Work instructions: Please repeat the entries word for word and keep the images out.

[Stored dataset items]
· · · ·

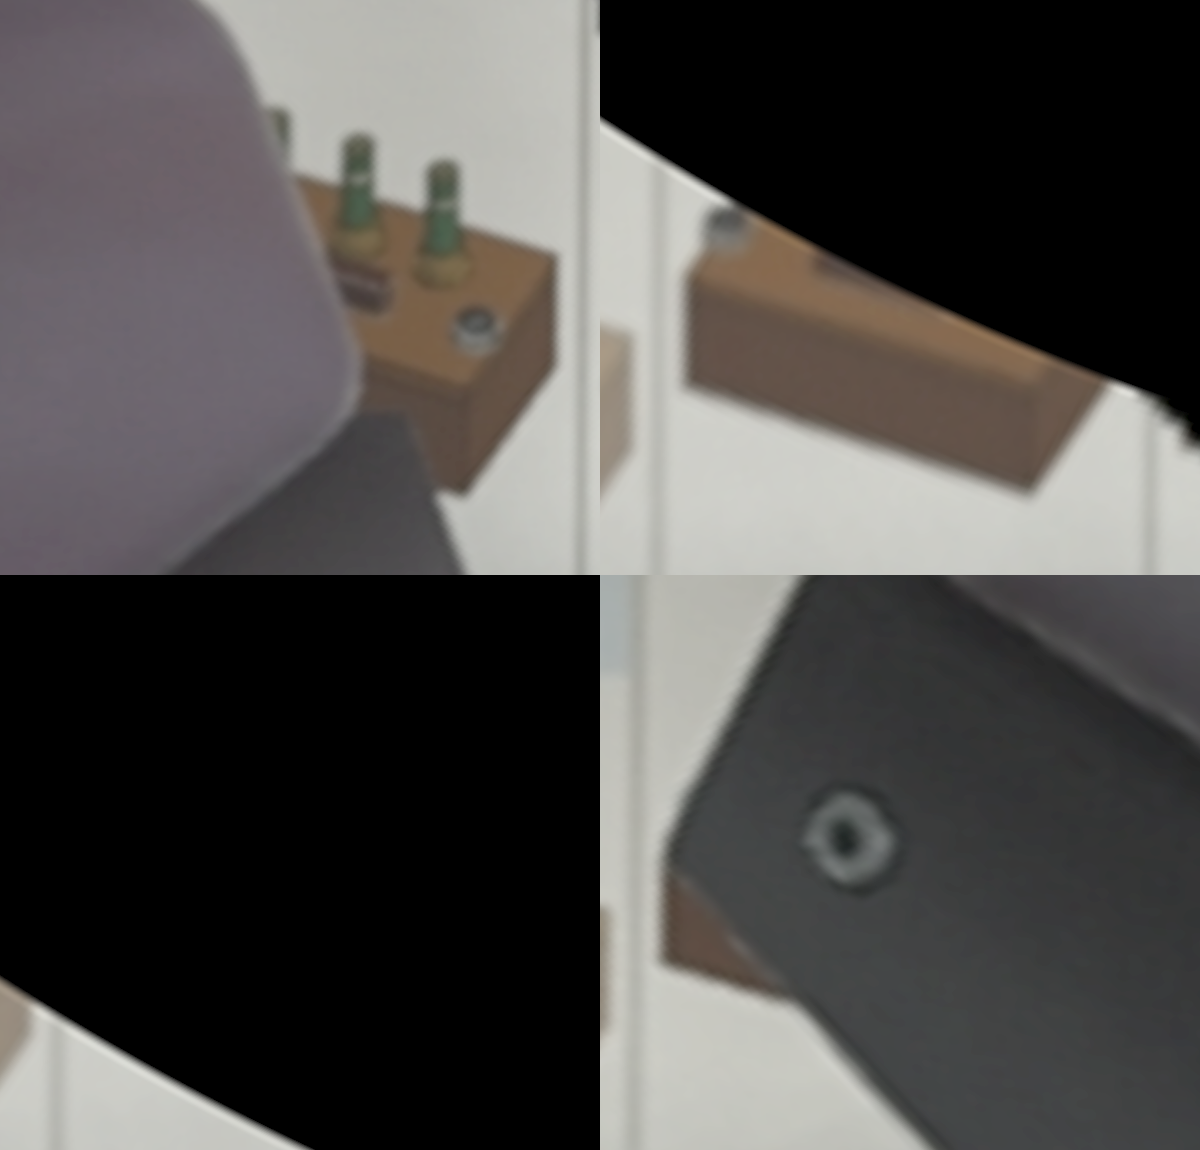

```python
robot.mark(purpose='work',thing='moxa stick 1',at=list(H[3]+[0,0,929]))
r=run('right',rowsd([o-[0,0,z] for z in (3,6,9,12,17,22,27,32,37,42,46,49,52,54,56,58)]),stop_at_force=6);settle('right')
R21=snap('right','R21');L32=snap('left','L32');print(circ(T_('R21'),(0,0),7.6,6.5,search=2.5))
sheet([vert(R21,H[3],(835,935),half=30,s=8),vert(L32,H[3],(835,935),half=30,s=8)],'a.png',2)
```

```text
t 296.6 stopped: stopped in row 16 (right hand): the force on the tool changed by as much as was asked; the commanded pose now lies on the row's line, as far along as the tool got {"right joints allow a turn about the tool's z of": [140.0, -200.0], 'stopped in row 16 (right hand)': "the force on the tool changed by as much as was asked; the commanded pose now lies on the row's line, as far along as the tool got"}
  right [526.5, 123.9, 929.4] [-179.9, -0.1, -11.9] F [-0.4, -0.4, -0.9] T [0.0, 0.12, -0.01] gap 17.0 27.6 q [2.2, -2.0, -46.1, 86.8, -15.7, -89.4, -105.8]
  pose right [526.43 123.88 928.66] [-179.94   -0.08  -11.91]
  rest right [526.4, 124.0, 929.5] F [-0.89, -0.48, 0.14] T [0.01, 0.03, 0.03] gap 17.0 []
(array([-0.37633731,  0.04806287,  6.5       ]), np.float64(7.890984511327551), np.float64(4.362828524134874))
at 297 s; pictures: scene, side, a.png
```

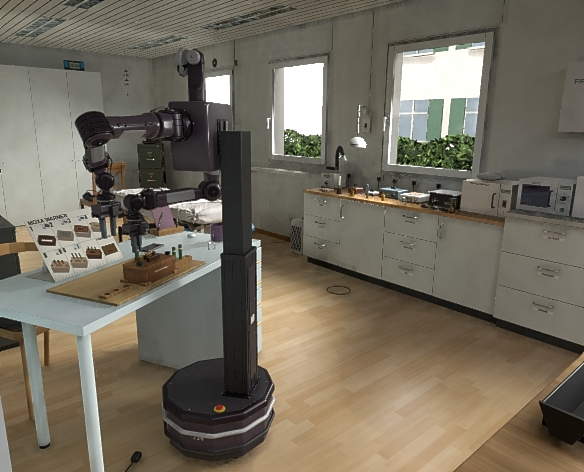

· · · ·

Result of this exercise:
```python
robot.mark(purpose='work',thing='moxa stick 1',at=list(H[3]+[0,0,929]))
r=run('right',rowsd([o-[0,0,z] for z in (3,6,9,12,17,22,27,32,37,42,46,49,52,54,56,58)]),stop_at_force=6);settle('right')
R21=snap('right','R21');L32=snap('left','L32');print(circ(T_('R21'),(0,0),7.6,6.5,search=2.5))
sheet([vert(R21,H[3],(835,935),half=30,s=8),vert(L32,H[3],(835,935),half=30,s=8)],'a.png',2)
```

```text
t 296.6 stopped: stopped in row 16 (right hand): the force on the tool changed by as much as was asked; the commanded pose now lies on the row's line, as far along as the tool got {"right joints allow a turn about the tool's z of": [140.0, -200.0], 'stopped in row 16 (right hand)': "the force on the tool changed by as much as was asked; the commanded pose now lies on the row's line, as far along as the tool got"}
  right [526.5, 123.9, 929.4] [-179.9, -0.1, -11.9] F [-0.4, -0.4, -0.9] T [0.0, 0.12, -0.01] gap 17.0 27.6 q [2.2, -2.0, -46.1, 86.8, -15.7, -89.4, -105.8]
  pose right [526.43 123.88 928.66] [-179.94   -0.08  -11.91]
  rest right [526.4, 124.0, 929.5] F [-0.89, -0.48, 0.14] T [0.01, 0.03, 0.03] gap 17.0 []
(array([-0.37633731,  0.04806287,  6.5       ]), np.float64(7.890984511327551), np.float64(4.362828524134874))
at 297 s; pictures: scene, side, a.png
```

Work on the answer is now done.